The term “social justice” effectively entered Catholic thought in Pius XI’s encyclical Quadragesimo Anno (1931). The term is still often used unclearly and sometimes as an invocation intended to bless as Christian teaching the personal opinions of those who use it. Considerable care is needed to grasp its authentic meaning.

Social justice is the virtue by which human beings organize themselves to ward off evils that injure the common good and, second, to produce those goods, services, and actions which contribute to the common good. It is important to state the defensive purpose first because in history the very task of establishing the rule of law, affording protection against brigands and hostile predators, and bringing order out of chaos supplied the first and indispensable agenda for civilized life. But the creative agenda is clearly the more fundamental thrust of social justice. It is virtuous to organize against injustice; it is more daunting still to organize to build up institutions of justice.
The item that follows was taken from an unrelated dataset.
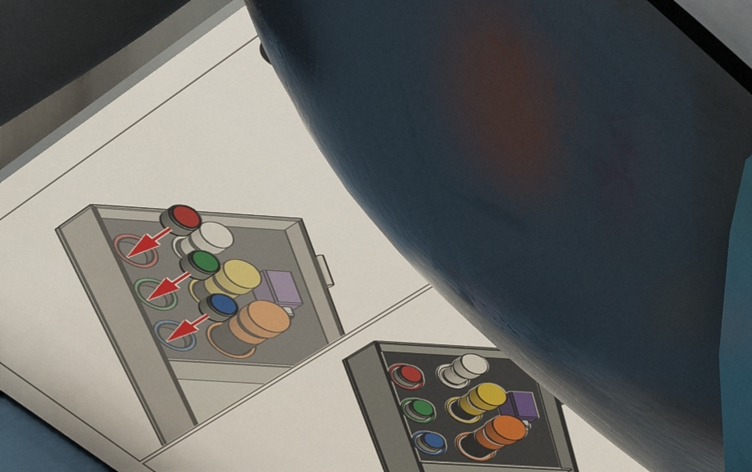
Two further points. The chief activity of social justice is the act by which human beings organize themselves to act in an associative, rather than in an individual, capacity. That is why this virtue is called social justice. A human being is not an individual alone, but a social and a political animal. It belongs to human nature that humans should act not simply individualistically but socially.

Second, the aim of social justice is to achieve some social good, not simply an individual good; and this aim is directed, ultimately, toward the social good of all human beings together. The classic expression for the ultimate reference of this concept is “the common good.” In other words, social justice inclines human beings to be public-spirited, to lift up their eyes to the needs and purposes of the whole human community, and to organize themselves, even in a small and humble way, to contribute in their particular location to the good of all. Obviously, different persons will see the good differently and different groups will act in many contrasting ways. The expression “the common good” does not imply that any one community sees it whole; on the contrary, it draws our attention to the fact that all human beings share a common nature, a common earthly home, common needs, common sufferings, and at least the early stirrings of desire for an orderly and mutually respectful human order.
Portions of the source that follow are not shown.